Stadtallendorf. Die Mitglieder des Stadtallendorfer Wahlausschusses trafen am 18. Juli die endgültige Entscheidung über die Zulassung der drei Bewerber für die Bürgermeisterwahl am 18. September. Erwartungsgemäß gab es keine Überraschung: Alle drei Kandidaten, die ihre Unterlagen eingereicht hatten (die OP berichtete), sind zugelassen. Für die SPD tritt Christian Somogyi an, für die CDU Pierre Brandenstein. Joachim Fuchs bewirbt sich als unabhängiger, parteiloser Kandidat um das Amt.
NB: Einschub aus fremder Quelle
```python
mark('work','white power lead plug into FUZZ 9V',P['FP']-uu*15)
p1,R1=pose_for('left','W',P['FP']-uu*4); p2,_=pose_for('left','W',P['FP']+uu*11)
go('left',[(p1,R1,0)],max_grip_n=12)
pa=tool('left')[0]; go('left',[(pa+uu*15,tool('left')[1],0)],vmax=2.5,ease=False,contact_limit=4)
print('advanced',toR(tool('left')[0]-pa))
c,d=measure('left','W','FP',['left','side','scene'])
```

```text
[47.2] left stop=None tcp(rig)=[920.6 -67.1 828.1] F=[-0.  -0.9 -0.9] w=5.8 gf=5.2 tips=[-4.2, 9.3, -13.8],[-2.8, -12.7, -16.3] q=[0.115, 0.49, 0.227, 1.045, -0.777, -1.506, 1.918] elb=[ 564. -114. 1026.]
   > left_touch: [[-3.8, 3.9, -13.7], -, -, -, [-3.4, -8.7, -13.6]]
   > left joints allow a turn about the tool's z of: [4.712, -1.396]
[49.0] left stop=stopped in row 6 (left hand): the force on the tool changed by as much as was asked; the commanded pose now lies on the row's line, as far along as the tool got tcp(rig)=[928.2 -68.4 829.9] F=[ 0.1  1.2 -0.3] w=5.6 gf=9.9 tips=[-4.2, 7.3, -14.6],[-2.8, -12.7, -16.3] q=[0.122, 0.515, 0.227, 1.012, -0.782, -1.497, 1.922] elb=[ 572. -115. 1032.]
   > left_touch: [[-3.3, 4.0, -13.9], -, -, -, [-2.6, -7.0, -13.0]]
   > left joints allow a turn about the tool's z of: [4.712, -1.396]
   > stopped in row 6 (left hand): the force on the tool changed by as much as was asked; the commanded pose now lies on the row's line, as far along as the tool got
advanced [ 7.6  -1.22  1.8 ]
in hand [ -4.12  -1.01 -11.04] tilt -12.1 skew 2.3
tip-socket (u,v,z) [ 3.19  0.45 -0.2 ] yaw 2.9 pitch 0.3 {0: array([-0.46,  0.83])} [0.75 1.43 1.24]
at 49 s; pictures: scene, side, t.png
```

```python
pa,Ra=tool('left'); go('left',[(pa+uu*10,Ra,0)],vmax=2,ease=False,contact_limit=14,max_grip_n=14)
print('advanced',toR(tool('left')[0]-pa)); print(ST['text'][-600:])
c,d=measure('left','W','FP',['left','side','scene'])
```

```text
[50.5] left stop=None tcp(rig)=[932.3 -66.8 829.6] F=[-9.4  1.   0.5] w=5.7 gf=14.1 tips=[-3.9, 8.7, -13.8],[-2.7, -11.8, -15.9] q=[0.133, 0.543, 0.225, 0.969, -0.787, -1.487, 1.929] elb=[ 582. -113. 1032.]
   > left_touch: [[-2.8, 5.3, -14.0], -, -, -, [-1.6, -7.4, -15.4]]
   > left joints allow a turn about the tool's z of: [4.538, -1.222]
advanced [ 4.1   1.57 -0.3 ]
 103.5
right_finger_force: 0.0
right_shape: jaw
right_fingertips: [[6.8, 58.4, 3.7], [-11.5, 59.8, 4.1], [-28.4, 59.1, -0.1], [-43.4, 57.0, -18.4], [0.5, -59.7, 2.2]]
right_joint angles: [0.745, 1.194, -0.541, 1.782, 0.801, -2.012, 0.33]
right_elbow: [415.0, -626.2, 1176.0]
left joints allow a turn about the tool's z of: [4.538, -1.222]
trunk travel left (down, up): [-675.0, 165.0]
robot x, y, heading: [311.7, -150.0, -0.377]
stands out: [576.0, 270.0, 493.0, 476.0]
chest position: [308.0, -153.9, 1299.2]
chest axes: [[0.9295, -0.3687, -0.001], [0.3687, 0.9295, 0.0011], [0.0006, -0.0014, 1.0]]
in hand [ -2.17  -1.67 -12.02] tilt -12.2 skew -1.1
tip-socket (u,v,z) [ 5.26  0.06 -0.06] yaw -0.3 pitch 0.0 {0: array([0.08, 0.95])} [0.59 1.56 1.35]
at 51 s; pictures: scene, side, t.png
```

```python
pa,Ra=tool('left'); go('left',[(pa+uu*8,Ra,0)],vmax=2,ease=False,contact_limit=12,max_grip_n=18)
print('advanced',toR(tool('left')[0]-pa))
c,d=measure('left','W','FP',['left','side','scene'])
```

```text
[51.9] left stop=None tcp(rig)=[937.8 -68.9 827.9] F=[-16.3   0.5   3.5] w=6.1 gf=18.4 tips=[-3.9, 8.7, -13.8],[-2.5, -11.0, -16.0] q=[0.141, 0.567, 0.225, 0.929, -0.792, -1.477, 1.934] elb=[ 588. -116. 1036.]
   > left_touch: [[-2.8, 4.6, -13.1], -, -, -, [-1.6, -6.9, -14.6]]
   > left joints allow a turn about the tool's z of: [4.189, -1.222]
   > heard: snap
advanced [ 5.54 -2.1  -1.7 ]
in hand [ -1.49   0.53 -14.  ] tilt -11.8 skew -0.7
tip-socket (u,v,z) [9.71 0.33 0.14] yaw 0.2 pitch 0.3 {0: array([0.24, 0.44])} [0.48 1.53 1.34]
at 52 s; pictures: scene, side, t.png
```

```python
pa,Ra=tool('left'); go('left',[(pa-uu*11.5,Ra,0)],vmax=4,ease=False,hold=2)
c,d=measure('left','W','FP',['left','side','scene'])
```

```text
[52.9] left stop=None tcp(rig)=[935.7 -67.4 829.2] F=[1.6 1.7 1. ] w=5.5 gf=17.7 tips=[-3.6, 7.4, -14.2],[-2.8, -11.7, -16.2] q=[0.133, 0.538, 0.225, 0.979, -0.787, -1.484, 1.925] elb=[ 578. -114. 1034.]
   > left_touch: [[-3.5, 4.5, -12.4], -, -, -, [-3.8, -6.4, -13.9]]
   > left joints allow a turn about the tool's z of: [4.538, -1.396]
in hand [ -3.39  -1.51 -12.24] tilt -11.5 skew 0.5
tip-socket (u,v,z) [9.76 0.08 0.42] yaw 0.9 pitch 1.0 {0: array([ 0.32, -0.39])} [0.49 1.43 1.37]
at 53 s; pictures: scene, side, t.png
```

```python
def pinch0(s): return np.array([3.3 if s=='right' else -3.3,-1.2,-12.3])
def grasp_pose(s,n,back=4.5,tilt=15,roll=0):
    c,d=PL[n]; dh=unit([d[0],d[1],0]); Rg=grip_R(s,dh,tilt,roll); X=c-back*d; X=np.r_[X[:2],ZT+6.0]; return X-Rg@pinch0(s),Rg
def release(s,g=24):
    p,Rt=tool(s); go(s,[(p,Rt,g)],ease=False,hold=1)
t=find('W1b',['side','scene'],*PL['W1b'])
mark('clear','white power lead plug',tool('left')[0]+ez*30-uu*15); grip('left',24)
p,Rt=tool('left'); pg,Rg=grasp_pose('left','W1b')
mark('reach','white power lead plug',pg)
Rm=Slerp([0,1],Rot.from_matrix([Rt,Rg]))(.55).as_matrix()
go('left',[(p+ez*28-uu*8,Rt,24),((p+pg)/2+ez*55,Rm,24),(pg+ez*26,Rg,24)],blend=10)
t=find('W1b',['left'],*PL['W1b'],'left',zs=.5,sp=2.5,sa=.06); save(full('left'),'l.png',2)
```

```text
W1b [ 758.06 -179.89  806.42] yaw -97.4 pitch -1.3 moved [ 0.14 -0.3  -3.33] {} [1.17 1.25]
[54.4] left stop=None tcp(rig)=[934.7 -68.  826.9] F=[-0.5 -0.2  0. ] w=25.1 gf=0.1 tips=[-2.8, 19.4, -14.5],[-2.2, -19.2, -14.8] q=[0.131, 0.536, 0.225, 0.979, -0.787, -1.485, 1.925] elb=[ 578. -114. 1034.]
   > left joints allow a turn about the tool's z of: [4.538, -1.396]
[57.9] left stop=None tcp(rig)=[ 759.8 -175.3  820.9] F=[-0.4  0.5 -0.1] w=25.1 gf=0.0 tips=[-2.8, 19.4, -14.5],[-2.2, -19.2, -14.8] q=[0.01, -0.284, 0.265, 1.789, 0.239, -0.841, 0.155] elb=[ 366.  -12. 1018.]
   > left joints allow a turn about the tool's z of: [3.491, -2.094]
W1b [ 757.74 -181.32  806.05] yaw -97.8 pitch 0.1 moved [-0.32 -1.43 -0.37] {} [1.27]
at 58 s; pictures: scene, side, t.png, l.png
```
Die Entscheidung des Wahlausschusses fiel einstimmig nach einer kurzen Sitzung. Nach Angaben von Wahlleiter Freddy Greib hatte die Stadtverwaltung sämtliche Unterlagen, die die drei Kandidaten eingereicht hatten, vorgeprüft. Eventuelle Fehler hätten dadurch noch rechtzeitig vor Bewerbungsschluss behoben werden können.

Da Brandenstein und Somogyi für im Stadtparlament vertretene Parteien antreten, reichte bei ihnen der Nachweis, dass sie in einer Mitgliederversammlung in geheimer Wahl zu Kandidaten gekürt wurden. Außerdem hatten sie eine Wählbarkeitsbescheinigung ihrer Einwohnermeldebehörde vorzulegen.

Als parteiloser Bewerber musste Fuchs mindestens 74 sogenannter Unterstützungsunterschriften von wahlberechtigten Stadtallendorfer Bürger vorlegen. Diese Zahl hatte Fuchs mit 123 abgegebenen Unterschriften deutlich übertroffen. Die Verwaltung hatte sie vor der Ausschuss-Entscheidung zu überprüfen.

Jetzt wird die Stadtverwaltung die Zulassung der drei Bewerber amtlich bekanntmachen und die Stimmzettel drucken lassen. Die Reihenfolge der Kandidaten auf dem Stimmzettel ist gesetzlich festgelegt. Sie richtet sich nach der Stärke der Parteien, für die die Kandidaten antreten, im Stadtparlament. Pierre Brandenstein steht damit an oberster Stelle auf dem Stimmzettel, gefolgt von Christian Somogyi und Joachim Fuchs. Sollte kein Bewerber am 18. September mehr als die Hälfte der Stimmen erhalten, wird es am 2. Oktober zwischen den beiden Kandidaten mit den meisten Stimmen eine Stichwahl geben.

Ab dem 8. August ist die Briefwahl möglich – auch ohne eine offizielle Wahlbenachrichtigung. Ausschlaggebend ist die Eintragung ins Wählerverzeichnis, allerdings mit Vorlage des Personalausweises im Rathaus. Die Wahlbenachrichtigungen müssen bis zum 28. August an alle Wähler verschickt sein.